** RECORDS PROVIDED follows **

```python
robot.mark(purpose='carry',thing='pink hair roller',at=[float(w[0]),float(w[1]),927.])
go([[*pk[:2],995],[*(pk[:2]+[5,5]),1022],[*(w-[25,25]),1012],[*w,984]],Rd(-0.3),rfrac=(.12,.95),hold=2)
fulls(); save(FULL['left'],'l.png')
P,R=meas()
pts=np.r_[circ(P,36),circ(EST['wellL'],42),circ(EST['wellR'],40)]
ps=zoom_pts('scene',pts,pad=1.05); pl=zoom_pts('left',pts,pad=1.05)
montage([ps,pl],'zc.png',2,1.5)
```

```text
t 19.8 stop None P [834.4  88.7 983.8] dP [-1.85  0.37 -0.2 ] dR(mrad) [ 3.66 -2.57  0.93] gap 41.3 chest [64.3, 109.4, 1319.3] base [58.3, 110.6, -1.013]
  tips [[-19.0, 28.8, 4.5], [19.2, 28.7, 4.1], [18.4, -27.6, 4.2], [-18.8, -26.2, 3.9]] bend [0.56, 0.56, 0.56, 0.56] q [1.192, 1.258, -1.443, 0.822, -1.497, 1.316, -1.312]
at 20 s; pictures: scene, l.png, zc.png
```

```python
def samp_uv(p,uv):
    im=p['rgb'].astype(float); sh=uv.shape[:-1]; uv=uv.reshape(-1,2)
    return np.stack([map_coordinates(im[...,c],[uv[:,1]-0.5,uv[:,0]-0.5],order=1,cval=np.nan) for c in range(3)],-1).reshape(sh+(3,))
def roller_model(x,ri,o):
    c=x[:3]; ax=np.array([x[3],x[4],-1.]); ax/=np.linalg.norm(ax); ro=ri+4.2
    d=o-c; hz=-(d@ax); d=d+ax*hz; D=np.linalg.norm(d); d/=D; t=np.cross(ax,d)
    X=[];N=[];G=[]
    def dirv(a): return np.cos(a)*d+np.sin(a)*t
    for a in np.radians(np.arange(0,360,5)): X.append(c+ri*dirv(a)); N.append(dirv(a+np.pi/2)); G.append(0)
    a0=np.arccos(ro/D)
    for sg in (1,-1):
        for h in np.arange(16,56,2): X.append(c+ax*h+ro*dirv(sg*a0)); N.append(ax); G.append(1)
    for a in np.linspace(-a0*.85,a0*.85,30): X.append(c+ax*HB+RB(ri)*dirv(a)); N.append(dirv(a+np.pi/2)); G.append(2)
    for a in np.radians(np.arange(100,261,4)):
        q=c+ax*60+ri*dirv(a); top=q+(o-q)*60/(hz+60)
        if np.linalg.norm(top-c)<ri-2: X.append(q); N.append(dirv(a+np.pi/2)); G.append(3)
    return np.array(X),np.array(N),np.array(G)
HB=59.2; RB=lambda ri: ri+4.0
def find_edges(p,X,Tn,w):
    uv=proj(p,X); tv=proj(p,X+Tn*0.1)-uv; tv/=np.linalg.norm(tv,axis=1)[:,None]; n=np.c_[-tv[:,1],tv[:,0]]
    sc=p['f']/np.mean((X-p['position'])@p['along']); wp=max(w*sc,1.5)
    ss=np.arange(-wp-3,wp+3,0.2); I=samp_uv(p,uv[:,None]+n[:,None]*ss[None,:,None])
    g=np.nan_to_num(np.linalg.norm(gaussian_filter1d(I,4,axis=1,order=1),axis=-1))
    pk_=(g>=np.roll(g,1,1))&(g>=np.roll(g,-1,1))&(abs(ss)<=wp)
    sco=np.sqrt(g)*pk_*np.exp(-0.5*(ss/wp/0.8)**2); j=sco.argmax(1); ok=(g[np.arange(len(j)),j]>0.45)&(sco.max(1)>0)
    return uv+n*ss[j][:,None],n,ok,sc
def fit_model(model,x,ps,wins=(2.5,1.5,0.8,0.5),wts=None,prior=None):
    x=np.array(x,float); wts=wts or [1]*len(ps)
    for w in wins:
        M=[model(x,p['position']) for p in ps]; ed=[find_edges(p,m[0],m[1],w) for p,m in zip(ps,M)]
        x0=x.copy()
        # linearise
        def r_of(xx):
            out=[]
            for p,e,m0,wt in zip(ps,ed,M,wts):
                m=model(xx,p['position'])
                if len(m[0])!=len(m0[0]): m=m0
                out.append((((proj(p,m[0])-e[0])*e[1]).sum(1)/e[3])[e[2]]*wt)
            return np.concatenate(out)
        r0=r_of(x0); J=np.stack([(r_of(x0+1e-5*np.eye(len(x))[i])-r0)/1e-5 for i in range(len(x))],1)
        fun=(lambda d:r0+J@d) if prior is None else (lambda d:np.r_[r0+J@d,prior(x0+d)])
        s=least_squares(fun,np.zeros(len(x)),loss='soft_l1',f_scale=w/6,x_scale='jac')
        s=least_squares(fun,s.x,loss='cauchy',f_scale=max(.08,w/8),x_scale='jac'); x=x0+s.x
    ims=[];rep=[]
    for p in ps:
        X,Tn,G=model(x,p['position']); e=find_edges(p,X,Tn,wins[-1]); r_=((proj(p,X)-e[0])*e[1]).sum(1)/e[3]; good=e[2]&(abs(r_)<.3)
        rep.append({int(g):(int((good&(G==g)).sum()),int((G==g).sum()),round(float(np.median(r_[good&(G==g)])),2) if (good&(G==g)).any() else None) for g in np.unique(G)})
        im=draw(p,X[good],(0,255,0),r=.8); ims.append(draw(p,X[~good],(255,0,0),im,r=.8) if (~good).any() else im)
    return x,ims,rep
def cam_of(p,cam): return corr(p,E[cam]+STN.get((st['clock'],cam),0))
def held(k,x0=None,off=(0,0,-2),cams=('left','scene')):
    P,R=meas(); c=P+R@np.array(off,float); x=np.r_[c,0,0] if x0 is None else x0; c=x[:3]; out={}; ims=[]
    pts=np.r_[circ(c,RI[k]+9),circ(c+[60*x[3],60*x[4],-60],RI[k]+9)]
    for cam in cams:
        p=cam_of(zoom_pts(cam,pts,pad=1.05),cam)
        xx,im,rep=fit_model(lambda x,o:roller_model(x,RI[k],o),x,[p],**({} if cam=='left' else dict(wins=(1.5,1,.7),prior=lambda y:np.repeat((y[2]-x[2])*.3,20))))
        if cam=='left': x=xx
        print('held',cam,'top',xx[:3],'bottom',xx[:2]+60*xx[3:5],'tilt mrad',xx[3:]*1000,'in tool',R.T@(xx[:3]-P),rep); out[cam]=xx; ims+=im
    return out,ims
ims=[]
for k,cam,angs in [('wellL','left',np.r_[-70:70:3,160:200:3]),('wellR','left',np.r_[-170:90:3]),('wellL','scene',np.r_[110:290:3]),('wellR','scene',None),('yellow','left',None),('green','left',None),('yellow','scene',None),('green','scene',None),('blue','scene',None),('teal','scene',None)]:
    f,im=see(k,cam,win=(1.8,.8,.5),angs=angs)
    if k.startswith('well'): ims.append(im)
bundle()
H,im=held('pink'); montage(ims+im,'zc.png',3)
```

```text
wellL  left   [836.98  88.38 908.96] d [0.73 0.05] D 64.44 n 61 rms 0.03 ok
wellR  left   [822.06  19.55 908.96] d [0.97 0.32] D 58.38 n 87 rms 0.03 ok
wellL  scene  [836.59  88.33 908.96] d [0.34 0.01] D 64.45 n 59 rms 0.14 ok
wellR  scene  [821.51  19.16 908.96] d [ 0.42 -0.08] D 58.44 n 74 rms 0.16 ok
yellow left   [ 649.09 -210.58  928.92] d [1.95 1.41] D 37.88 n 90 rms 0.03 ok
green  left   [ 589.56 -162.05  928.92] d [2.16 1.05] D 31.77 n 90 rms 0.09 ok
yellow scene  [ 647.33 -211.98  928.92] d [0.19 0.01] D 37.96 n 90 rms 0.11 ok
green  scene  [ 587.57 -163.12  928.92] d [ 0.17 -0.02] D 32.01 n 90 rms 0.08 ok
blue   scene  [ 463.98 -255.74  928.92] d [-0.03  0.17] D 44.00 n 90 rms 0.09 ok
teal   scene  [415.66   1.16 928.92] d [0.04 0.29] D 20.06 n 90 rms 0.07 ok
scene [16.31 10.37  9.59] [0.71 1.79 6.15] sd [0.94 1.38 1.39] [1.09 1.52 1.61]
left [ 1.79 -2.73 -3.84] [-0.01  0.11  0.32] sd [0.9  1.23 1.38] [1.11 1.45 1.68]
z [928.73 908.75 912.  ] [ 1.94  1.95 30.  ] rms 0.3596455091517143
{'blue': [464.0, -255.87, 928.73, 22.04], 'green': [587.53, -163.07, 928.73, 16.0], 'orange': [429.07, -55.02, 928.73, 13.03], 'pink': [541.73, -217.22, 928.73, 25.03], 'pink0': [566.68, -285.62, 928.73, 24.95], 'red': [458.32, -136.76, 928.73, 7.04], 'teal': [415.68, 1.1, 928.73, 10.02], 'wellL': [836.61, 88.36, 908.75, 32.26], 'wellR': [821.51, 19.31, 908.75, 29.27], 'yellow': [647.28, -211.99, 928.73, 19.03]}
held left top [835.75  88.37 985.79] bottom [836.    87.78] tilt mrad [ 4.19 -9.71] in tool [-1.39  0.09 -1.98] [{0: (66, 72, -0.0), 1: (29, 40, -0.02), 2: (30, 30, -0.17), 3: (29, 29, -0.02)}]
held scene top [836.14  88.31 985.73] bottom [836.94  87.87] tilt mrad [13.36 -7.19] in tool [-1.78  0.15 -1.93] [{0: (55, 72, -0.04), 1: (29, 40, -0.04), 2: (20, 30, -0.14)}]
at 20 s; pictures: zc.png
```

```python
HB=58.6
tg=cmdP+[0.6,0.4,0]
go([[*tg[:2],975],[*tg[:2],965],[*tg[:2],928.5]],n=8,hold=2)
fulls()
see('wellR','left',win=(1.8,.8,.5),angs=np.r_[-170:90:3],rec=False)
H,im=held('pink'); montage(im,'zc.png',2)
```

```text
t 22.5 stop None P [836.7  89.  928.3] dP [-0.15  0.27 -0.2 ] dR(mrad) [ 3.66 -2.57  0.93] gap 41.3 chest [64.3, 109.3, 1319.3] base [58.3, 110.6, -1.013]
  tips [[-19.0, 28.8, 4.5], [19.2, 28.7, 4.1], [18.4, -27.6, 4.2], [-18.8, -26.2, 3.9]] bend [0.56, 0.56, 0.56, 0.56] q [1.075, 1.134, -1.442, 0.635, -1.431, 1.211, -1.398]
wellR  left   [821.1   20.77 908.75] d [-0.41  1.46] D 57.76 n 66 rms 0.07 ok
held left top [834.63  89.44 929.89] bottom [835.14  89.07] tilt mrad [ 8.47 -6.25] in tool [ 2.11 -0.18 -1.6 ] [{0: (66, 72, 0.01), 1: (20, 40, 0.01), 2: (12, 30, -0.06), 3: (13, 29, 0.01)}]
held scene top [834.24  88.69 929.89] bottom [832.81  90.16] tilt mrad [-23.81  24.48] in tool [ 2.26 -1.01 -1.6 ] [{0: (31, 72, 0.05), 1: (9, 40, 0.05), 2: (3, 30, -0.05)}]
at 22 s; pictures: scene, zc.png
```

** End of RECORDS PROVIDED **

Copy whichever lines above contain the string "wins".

def fit_model(model,x,ps,wins=(2.5,1.5,0.8,0.5),wts=None,prior=None):
    for w in wins:
        X,Tn,G=model(x,p['position']); e=find_edges(p,X,Tn,wins[-1]); r_=((proj(p,X)-e[0])*e[1]).sum(1)/e[3]; good=e[2]&(abs(r_)<.3)
        xx,im,rep=fit_model(lambda x,o:roller_model(x,RI[k],o),x,[p],**({} if cam=='left' else dict(wins=(1.5,1,.7),prior=lambda y:np.repeat((y[2]-x[2])*.3,20))))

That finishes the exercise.